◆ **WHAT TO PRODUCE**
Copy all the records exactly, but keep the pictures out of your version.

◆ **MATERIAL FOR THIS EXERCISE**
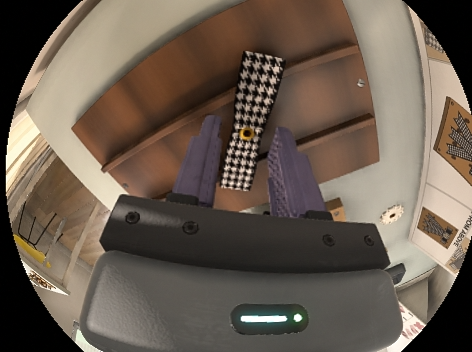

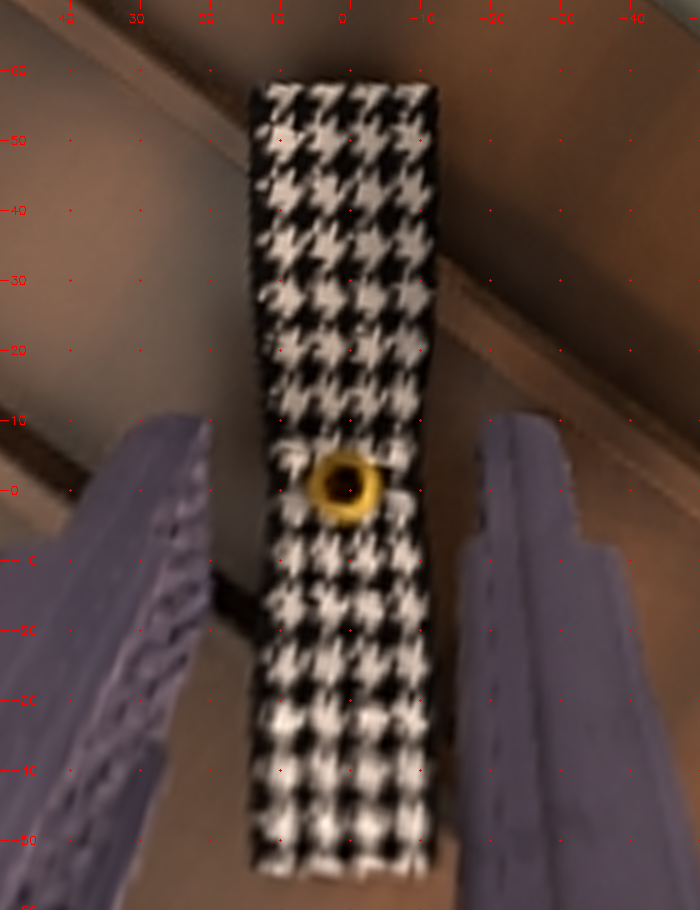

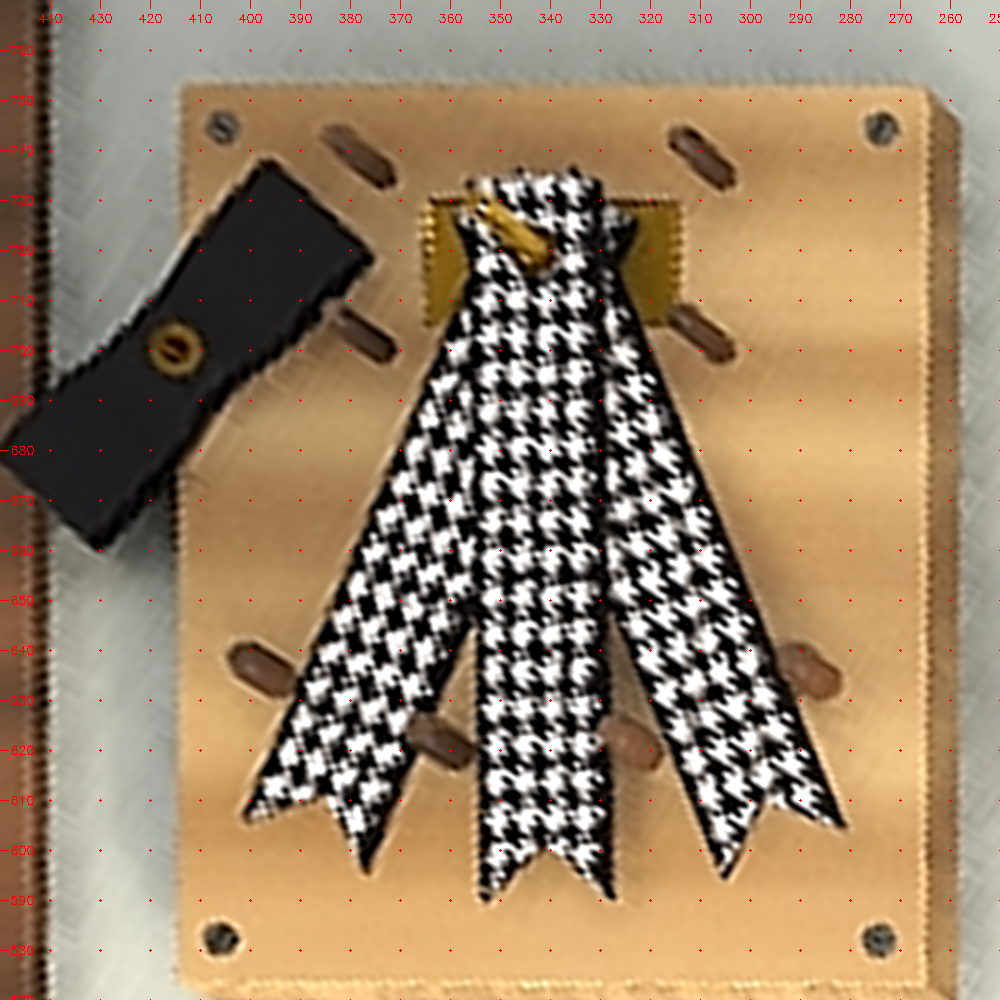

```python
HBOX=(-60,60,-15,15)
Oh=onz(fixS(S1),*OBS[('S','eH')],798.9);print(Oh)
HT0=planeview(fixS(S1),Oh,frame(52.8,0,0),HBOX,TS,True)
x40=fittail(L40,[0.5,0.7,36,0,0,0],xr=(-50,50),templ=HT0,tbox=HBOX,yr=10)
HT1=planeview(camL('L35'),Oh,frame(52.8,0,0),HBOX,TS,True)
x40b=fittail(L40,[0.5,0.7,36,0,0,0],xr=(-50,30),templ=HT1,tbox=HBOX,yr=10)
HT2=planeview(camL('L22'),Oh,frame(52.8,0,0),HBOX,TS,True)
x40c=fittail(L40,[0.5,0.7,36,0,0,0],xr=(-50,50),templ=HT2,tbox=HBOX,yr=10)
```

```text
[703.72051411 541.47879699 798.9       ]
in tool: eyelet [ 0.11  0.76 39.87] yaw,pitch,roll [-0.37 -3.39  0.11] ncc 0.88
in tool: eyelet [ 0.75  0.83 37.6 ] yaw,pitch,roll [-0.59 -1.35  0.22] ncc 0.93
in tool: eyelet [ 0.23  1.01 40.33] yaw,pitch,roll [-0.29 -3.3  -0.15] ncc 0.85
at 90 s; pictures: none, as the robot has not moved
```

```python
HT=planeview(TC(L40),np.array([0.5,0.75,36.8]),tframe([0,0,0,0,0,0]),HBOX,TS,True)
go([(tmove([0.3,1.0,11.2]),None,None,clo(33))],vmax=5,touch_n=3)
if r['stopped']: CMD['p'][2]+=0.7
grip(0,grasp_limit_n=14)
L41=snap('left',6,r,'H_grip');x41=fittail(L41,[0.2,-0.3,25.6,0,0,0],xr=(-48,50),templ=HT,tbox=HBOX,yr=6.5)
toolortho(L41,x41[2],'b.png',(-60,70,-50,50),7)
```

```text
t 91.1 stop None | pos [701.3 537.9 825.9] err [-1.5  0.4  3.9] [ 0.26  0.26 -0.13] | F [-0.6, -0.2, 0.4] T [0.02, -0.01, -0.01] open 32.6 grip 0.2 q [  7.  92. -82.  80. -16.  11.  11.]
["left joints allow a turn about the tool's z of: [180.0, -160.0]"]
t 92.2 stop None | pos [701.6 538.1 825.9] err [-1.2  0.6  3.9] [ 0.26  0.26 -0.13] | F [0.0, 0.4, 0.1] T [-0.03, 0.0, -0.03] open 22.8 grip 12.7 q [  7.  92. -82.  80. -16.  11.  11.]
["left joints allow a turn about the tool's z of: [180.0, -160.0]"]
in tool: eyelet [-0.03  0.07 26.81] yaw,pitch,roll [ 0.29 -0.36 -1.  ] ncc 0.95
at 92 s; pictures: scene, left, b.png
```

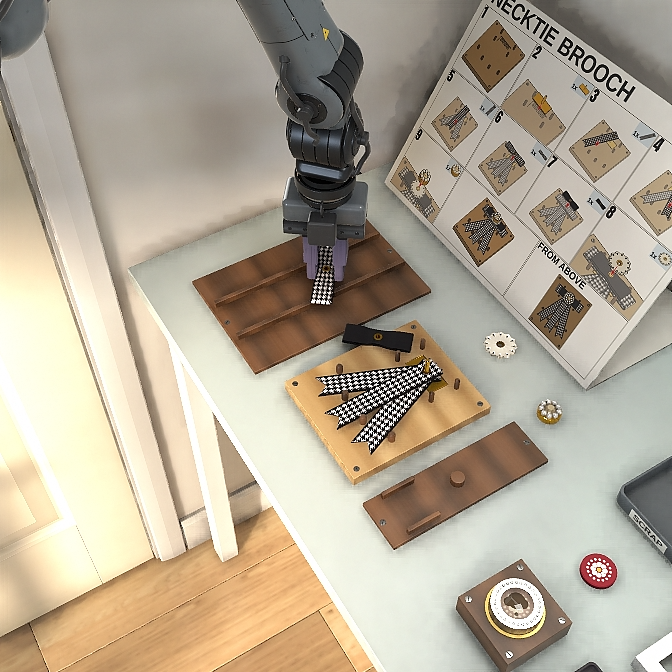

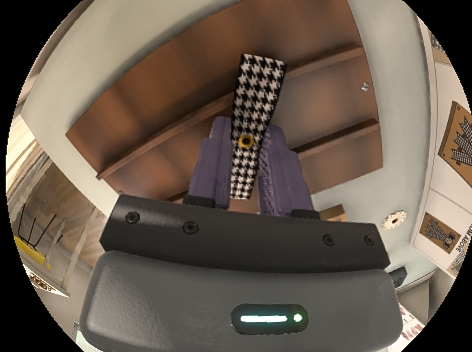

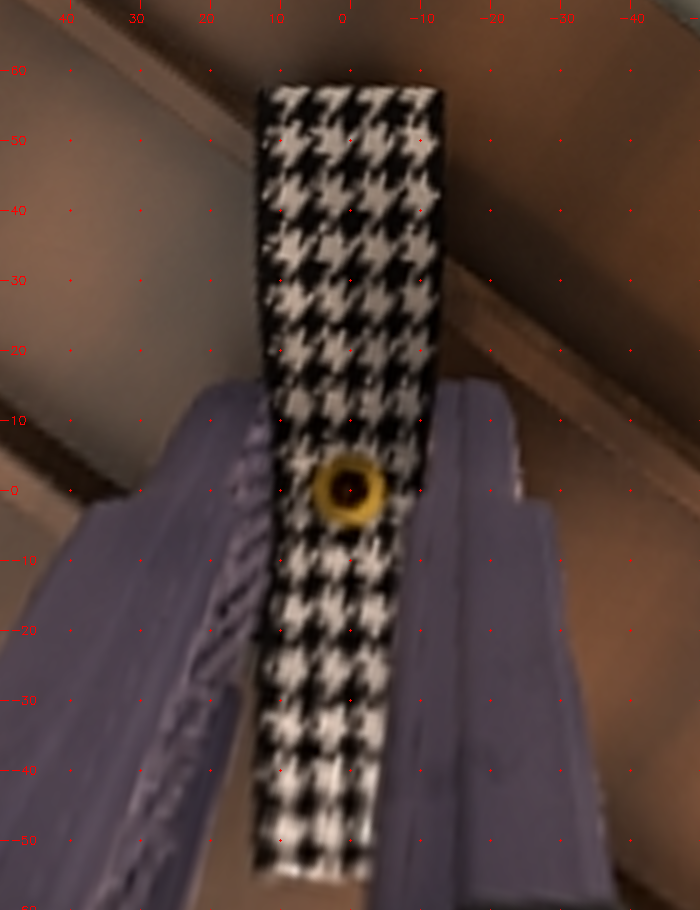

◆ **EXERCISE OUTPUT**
```python
HBOX=(-60,60,-15,15)
Oh=onz(fixS(S1),*OBS[('S','eH')],798.9);print(Oh)
HT0=planeview(fixS(S1),Oh,frame(52.8,0,0),HBOX,TS,True)
x40=fittail(L40,[0.5,0.7,36,0,0,0],xr=(-50,50),templ=HT0,tbox=HBOX,yr=10)
HT1=planeview(camL('L35'),Oh,frame(52.8,0,0),HBOX,TS,True)
x40b=fittail(L40,[0.5,0.7,36,0,0,0],xr=(-50,30),templ=HT1,tbox=HBOX,yr=10)
HT2=planeview(camL('L22'),Oh,frame(52.8,0,0),HBOX,TS,True)
x40c=fittail(L40,[0.5,0.7,36,0,0,0],xr=(-50,50),templ=HT2,tbox=HBOX,yr=10)
```

```text
[703.72051411 541.47879699 798.9       ]
in tool: eyelet [ 0.11  0.76 39.87] yaw,pitch,roll [-0.37 -3.39  0.11] ncc 0.88
in tool: eyelet [ 0.75  0.83 37.6 ] yaw,pitch,roll [-0.59 -1.35  0.22] ncc 0.93
in tool: eyelet [ 0.23  1.01 40.33] yaw,pitch,roll [-0.29 -3.3  -0.15] ncc 0.85
at 90 s; pictures: none, as the robot has not moved
```

```python
HT=planeview(TC(L40),np.array([0.5,0.75,36.8]),tframe([0,0,0,0,0,0]),HBOX,TS,True)
go([(tmove([0.3,1.0,11.2]),None,None,clo(33))],vmax=5,touch_n=3)
if r['stopped']: CMD['p'][2]+=0.7
grip(0,grasp_limit_n=14)
L41=snap('left',6,r,'H_grip');x41=fittail(L41,[0.2,-0.3,25.6,0,0,0],xr=(-48,50),templ=HT,tbox=HBOX,yr=6.5)
toolortho(L41,x41[2],'b.png',(-60,70,-50,50),7)
```

```text
t 91.1 stop None | pos [701.3 537.9 825.9] err [-1.5  0.4  3.9] [ 0.26  0.26 -0.13] | F [-0.6, -0.2, 0.4] T [0.02, -0.01, -0.01] open 32.6 grip 0.2 q [  7.  92. -82.  80. -16.  11.  11.]
["left joints allow a turn about the tool's z of: [180.0, -160.0]"]
t 92.2 stop None | pos [701.6 538.1 825.9] err [-1.2  0.6  3.9] [ 0.26  0.26 -0.13] | F [0.0, 0.4, 0.1] T [-0.03, 0.0, -0.03] open 22.8 grip 12.7 q [  7.  92. -82.  80. -16.  11.  11.]
["left joints allow a turn about the tool's z of: [180.0, -160.0]"]
in tool: eyelet [-0.03  0.07 26.81] yaw,pitch,roll [ 0.29 -0.36 -1.  ] ncc 0.95
at 92 s; pictures: scene, left, b.png
```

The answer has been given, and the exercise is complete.